Kasimir Anton von Sickingen or Casimir Anton von Sickingen Reichsfreiherr von und zu Hohenburg (16 June 1684 – 29 August 1750) was a German Roman Catholic prelate who from 1743 to 1750 was prince-bishop of Constance.

==Family==
He was from the noble van Sickingen family. His father was freiherr Franz Ferdinand von Sickingen (1638–1687) and his mother countess Anna Maria Franziska Katharina von Dalberg (died 1697). His great-grandfather Friedrich von Sickingen (1544–1581) was uncle of Franz von Sickingen (1481–1523).

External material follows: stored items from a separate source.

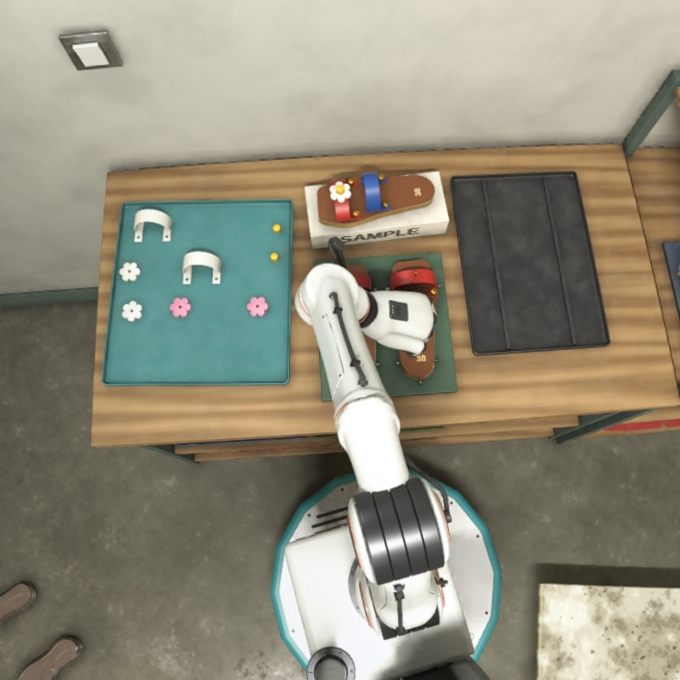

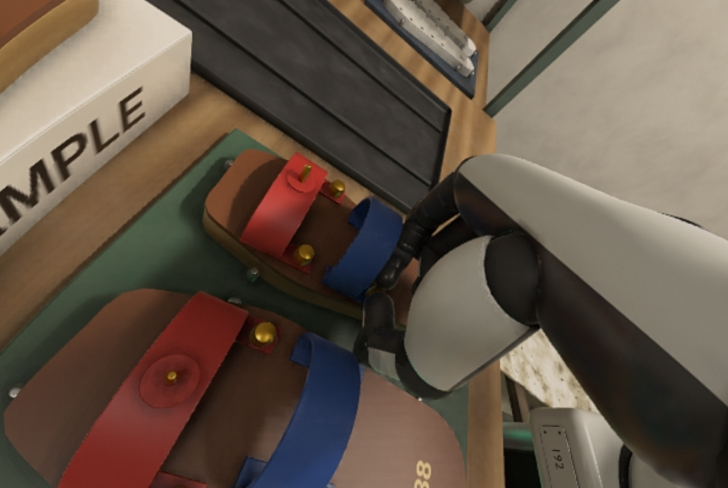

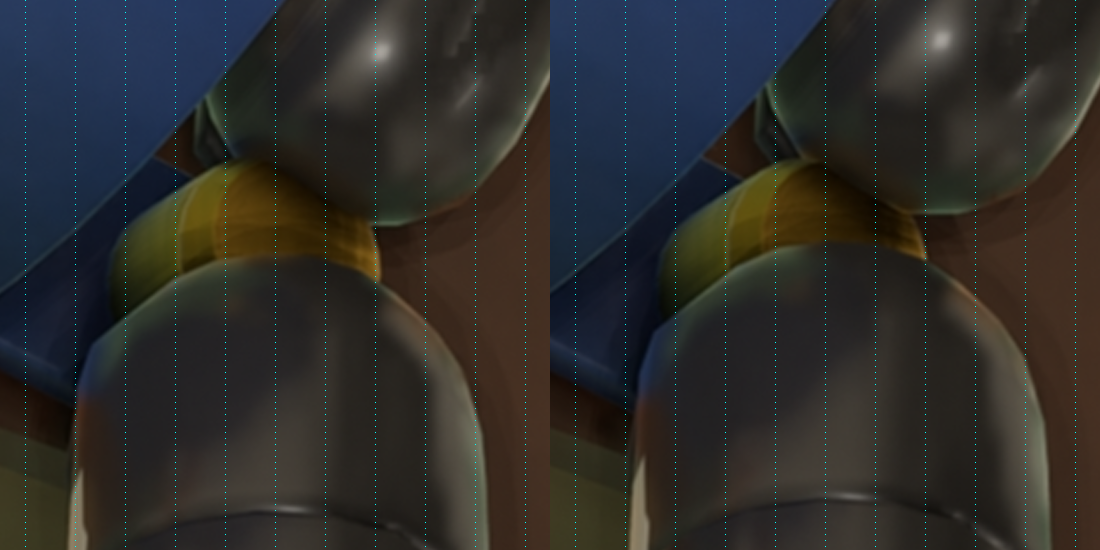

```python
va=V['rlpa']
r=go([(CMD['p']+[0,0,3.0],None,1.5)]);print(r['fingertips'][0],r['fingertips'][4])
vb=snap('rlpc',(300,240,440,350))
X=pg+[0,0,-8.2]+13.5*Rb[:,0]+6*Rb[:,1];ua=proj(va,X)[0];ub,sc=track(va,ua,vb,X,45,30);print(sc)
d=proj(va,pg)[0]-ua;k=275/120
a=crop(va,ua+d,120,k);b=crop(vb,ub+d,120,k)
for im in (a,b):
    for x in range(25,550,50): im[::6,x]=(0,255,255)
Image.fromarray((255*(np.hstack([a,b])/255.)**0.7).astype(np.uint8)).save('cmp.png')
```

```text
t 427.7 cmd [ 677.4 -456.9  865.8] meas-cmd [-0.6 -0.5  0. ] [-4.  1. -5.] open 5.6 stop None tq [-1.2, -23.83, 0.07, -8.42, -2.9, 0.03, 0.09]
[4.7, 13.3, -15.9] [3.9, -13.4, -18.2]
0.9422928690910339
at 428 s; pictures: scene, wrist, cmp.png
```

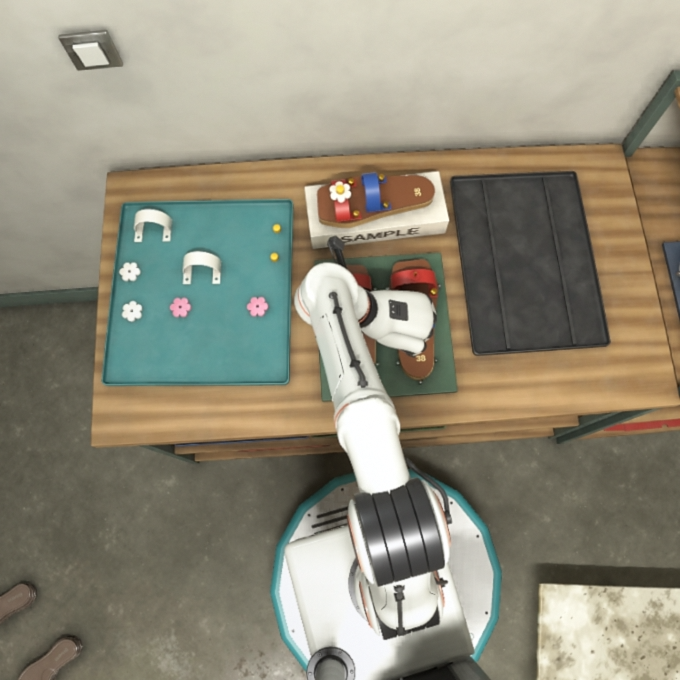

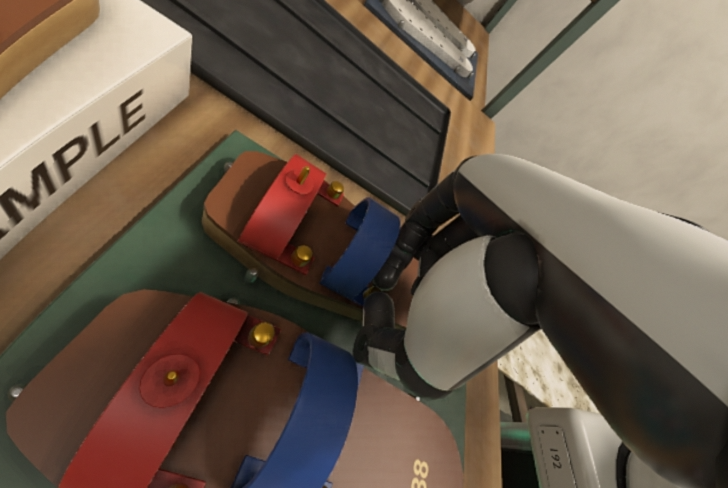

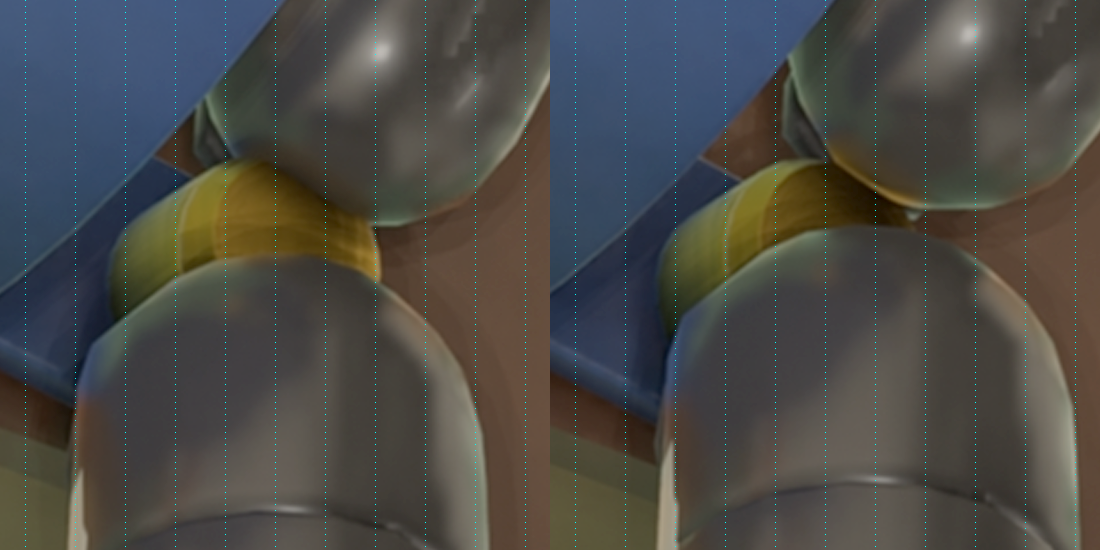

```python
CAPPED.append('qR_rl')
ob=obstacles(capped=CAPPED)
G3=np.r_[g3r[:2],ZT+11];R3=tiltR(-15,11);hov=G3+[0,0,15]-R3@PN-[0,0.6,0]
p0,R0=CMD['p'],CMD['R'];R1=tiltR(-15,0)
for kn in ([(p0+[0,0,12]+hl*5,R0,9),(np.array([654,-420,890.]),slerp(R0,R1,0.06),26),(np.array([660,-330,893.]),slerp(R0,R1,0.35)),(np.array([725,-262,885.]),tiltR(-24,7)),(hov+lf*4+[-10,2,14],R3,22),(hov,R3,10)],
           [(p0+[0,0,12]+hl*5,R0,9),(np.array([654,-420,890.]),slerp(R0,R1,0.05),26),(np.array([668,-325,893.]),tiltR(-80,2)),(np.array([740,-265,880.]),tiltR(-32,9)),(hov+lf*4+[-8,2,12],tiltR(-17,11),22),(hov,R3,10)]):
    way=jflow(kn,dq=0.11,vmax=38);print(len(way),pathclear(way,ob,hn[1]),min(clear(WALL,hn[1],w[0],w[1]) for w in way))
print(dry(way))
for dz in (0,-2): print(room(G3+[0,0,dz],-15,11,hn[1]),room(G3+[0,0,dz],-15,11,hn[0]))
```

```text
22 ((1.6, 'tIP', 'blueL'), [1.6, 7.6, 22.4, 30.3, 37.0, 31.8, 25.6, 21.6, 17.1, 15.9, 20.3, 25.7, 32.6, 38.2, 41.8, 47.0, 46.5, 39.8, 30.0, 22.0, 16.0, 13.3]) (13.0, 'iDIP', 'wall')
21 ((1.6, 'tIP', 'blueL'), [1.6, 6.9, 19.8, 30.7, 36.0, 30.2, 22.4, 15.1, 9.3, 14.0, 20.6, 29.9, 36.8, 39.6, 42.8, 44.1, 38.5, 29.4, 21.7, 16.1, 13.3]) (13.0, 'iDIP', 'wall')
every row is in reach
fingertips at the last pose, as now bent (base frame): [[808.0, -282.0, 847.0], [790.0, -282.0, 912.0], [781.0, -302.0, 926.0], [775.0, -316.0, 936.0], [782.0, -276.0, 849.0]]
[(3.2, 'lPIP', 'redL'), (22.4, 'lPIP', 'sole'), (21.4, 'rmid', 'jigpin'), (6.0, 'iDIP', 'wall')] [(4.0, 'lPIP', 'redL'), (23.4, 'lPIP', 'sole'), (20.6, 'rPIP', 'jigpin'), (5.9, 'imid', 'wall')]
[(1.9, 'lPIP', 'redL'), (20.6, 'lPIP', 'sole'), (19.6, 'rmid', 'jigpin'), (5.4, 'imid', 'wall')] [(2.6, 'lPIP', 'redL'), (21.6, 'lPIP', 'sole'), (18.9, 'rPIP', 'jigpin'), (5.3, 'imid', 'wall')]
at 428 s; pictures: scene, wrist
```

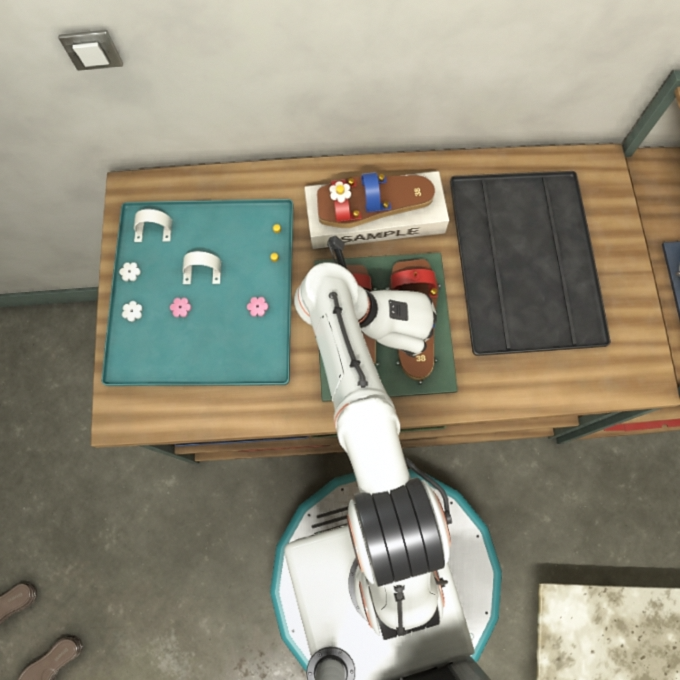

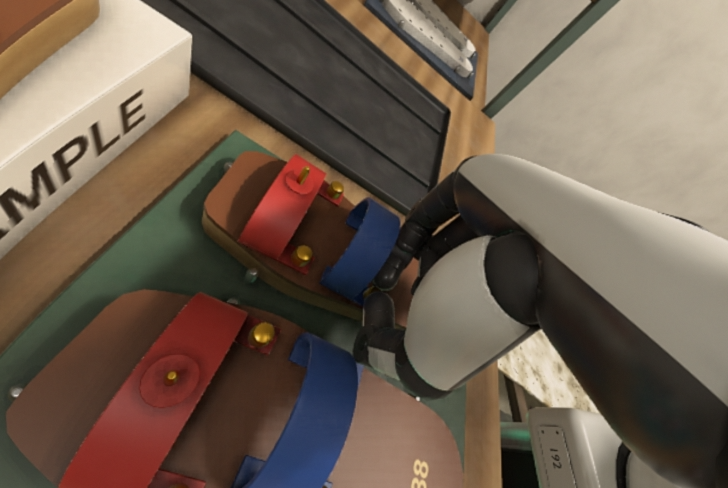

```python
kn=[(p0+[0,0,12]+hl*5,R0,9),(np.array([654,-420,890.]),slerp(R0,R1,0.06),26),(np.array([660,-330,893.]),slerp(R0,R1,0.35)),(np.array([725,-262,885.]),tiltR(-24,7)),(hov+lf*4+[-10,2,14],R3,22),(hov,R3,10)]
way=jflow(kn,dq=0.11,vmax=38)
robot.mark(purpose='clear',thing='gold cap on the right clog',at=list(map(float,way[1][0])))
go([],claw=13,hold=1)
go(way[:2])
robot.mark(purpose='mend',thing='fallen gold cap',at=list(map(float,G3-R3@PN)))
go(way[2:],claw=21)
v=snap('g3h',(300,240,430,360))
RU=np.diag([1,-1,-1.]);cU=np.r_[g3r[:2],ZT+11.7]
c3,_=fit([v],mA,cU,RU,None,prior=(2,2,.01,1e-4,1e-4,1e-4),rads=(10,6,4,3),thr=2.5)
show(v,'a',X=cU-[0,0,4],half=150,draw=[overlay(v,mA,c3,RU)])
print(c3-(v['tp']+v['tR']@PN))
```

He had eleven siblings, including three priests and Freiburg's imperial governor Ferdinand Hartmann von Sickingen (1673–1743). His sister Maria Theresia (1682–1756) was mother to Franz Konrad von Rodt (1706–1775) and Maximilian Christoph von Rodt (1717–1800), both of them future cardinals and both also Bishops of Constance. He and his brother Ferdinand Hartmann donated a bronze epitaph in Würzburg Cathedral in memory of their priest brothers Friedrich Johann Georg von Sickingen (1668–1719) and Franz Peter von Sickingen (1669–1736).

== Life ==
Born in Ebnet (now a district of Freiburg im Breisgau), Sickingen took the tonsure in 1699. He studied secular law and canon law in Freiburg (where he gained his bachelor's degree in 1700), Siena and Rome. In 1718 he received minor orders and was made a subdeacon - two years later a canon of Mainz Cathedral. He became cantor at the same cathedral in 1743. In the meantime he paid for a statue of St John Nepomuk with a dedicatory inscription beside the Dreisam in his home town of Ebnet (1727) and became provost of Konstanz Minster with imperial approval (1733).

On 4 November 1743 he became Bishop of Konstanz despite not yet being a priest - the following year he was ordained priest on 8 March and consecrated bishop on 30 August. He chose the Neue Schloss in Meersburg as his episcopal residence, built in 1710 by his predecessor Johann Franz Schenk von Stauffenberg.

The Schloss was magnificently furnished by von Sickingen, who also concluded the concordat between the Abbey of Saint Gall and the Diocese of Konstanz, which temporarily ended the dispute over the exemption for the monastery and its territory. His body was buried in Konstanz Minster, though his heart was buried at the church of St. Hilarius in Freiburg.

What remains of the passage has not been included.